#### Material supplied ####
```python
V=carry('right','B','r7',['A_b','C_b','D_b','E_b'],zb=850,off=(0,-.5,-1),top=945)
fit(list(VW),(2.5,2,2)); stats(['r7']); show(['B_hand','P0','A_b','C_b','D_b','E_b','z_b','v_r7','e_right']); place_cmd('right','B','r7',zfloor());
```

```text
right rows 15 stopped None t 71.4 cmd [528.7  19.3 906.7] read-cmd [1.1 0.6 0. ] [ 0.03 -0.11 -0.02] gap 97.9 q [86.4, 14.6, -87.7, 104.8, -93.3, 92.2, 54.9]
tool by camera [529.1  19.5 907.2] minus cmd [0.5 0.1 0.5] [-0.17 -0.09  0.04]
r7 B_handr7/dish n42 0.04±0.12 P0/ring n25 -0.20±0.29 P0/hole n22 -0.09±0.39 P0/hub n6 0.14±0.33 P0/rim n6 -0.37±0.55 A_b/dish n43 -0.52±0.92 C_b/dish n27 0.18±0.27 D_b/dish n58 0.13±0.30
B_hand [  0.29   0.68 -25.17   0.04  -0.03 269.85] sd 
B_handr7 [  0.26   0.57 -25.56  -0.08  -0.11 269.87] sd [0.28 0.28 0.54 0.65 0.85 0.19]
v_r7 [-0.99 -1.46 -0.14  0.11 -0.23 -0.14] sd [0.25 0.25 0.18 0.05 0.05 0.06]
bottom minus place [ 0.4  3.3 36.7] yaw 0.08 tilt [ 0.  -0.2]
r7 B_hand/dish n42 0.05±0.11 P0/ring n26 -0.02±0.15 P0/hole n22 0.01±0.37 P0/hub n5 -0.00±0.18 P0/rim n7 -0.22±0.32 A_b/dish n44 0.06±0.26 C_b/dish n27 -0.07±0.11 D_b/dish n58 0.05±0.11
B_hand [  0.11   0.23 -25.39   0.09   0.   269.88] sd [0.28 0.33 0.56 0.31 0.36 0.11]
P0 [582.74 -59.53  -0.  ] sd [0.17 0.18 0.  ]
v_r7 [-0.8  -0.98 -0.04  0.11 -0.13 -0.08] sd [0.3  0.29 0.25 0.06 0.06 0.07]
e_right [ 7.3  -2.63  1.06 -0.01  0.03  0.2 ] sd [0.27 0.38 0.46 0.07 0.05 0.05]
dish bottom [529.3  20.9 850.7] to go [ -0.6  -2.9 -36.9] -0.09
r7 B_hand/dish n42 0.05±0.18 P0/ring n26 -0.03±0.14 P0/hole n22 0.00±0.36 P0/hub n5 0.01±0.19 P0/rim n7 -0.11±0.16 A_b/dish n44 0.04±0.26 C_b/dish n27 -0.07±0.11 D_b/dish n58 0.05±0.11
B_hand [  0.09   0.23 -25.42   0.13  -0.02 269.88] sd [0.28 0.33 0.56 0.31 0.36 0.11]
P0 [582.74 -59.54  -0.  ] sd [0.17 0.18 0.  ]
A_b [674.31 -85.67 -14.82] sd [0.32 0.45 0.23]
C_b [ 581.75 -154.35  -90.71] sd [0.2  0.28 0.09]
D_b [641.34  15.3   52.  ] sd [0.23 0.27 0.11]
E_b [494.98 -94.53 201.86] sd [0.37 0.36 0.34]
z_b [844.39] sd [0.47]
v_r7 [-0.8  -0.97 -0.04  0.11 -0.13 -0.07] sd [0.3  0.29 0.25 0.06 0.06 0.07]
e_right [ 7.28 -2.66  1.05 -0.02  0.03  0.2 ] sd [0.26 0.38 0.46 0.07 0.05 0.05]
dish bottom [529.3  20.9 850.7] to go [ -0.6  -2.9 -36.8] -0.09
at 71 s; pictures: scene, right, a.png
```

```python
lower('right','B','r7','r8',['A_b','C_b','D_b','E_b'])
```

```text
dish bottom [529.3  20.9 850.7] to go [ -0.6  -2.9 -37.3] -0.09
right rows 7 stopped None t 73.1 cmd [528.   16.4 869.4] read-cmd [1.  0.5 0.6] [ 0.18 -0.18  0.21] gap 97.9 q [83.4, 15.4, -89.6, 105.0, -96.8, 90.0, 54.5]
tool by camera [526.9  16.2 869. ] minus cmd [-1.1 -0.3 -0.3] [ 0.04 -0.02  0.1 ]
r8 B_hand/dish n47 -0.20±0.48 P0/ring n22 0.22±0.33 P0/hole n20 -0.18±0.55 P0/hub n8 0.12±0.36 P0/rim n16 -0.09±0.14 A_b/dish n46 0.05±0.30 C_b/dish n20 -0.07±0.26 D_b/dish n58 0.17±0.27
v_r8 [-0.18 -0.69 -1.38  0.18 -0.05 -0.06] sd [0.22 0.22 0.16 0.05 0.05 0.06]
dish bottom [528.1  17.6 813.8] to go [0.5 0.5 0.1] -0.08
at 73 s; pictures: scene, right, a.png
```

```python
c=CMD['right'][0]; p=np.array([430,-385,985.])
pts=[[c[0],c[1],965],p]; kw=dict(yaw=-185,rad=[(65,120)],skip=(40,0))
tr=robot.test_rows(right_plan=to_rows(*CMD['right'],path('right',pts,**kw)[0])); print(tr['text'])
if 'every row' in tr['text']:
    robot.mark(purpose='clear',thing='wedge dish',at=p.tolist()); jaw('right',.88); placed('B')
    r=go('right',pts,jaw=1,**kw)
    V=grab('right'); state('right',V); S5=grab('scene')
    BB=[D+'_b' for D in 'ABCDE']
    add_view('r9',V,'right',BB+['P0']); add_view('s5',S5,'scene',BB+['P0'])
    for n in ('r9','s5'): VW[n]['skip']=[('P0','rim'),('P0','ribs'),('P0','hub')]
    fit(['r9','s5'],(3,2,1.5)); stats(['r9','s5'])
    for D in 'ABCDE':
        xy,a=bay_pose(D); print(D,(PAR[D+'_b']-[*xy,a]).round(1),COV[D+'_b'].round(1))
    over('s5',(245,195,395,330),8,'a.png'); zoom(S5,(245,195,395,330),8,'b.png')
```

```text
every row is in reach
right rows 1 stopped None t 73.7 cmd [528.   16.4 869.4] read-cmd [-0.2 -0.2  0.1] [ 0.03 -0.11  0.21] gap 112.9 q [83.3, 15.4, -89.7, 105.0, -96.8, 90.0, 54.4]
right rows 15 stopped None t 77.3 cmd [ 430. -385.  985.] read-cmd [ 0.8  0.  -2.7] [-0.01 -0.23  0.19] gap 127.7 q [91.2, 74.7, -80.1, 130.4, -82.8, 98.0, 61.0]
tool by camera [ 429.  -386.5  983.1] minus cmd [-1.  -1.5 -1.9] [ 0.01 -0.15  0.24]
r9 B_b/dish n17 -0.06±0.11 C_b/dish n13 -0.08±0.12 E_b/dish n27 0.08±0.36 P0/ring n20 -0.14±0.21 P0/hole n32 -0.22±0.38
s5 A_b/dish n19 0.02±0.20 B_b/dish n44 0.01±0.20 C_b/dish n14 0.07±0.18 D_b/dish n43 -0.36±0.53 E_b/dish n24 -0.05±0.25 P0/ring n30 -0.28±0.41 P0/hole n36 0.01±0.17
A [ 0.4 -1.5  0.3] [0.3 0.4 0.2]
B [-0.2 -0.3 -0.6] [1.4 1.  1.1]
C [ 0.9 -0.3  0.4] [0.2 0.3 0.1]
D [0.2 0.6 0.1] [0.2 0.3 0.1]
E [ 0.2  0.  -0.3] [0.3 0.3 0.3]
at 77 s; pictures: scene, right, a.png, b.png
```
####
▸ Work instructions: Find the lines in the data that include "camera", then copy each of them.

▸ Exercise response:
tool by camera [529.1  19.5 907.2] minus cmd [0.5 0.1 0.5] [-0.17 -0.09  0.04]
tool by camera [526.9  16.2 869. ] minus cmd [-1.1 -0.3 -0.3] [ 0.04 -0.02  0.1 ]
tool by camera [ 429.  -386.5  983.1] minus cmd [-1.  -1.5 -1.9] [ 0.01 -0.15  0.24]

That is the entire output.